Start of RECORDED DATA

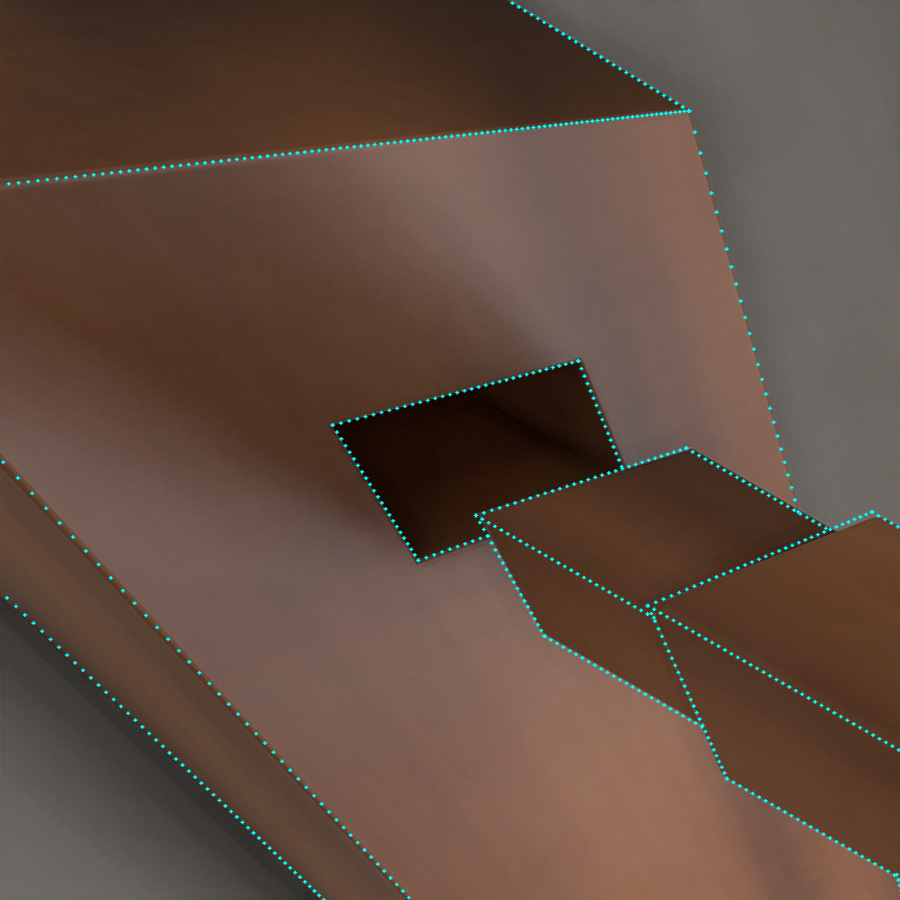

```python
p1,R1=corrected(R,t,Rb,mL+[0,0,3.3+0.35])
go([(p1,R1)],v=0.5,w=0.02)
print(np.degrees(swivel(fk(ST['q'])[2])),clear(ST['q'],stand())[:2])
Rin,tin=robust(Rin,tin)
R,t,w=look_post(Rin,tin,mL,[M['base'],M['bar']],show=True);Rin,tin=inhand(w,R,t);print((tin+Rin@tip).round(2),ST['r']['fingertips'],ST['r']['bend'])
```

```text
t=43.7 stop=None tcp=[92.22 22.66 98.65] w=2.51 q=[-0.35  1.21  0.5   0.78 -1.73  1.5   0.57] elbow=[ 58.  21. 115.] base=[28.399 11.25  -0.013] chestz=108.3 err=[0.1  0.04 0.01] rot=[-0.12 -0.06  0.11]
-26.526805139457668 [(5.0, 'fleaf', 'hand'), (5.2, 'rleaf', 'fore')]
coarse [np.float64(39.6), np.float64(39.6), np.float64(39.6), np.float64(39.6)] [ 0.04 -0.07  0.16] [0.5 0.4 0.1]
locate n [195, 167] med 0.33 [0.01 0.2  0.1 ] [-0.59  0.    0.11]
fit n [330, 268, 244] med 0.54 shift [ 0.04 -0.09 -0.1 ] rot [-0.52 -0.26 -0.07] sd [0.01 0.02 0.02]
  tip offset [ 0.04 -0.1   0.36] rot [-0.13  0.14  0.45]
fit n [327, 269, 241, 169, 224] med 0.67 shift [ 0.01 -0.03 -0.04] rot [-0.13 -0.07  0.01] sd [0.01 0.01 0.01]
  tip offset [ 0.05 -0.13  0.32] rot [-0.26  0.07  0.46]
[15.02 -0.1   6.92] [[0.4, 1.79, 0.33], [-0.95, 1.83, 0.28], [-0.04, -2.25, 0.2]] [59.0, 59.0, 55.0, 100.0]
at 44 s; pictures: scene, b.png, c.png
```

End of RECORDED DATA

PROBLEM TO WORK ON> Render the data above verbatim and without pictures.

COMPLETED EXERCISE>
```python
p1,R1=corrected(R,t,Rb,mL+[0,0,3.3+0.35])
go([(p1,R1)],v=0.5,w=0.02)
print(np.degrees(swivel(fk(ST['q'])[2])),clear(ST['q'],stand())[:2])
Rin,tin=robust(Rin,tin)
R,t,w=look_post(Rin,tin,mL,[M['base'],M['bar']],show=True);Rin,tin=inhand(w,R,t);print((tin+Rin@tip).round(2),ST['r']['fingertips'],ST['r']['bend'])
```

```text
t=43.7 stop=None tcp=[92.22 22.66 98.65] w=2.51 q=[-0.35  1.21  0.5   0.78 -1.73  1.5   0.57] elbow=[ 58.  21. 115.] base=[28.399 11.25  -0.013] chestz=108.3 err=[0.1  0.04 0.01] rot=[-0.12 -0.06  0.11]
-26.526805139457668 [(5.0, 'fleaf', 'hand'), (5.2, 'rleaf', 'fore')]
coarse [np.float64(39.6), np.float64(39.6), np.float64(39.6), np.float64(39.6)] [ 0.04 -0.07  0.16] [0.5 0.4 0.1]
locate n [195, 167] med 0.33 [0.01 0.2  0.1 ] [-0.59  0.    0.11]
fit n [330, 268, 244] med 0.54 shift [ 0.04 -0.09 -0.1 ] rot [-0.52 -0.26 -0.07] sd [0.01 0.02 0.02]
  tip offset [ 0.04 -0.1   0.36] rot [-0.13  0.14  0.45]
fit n [327, 269, 241, 169, 224] med 0.67 shift [ 0.01 -0.03 -0.04] rot [-0.13 -0.07  0.01] sd [0.01 0.01 0.01]
  tip offset [ 0.05 -0.13  0.32] rot [-0.26  0.07  0.46]
[15.02 -0.1   6.92] [[0.4, 1.79, 0.33], [-0.95, 1.83, 0.28], [-0.04, -2.25, 0.2]] [59.0, 59.0, 55.0, 100.0]
at 44 s; pictures: scene, b.png, c.png
```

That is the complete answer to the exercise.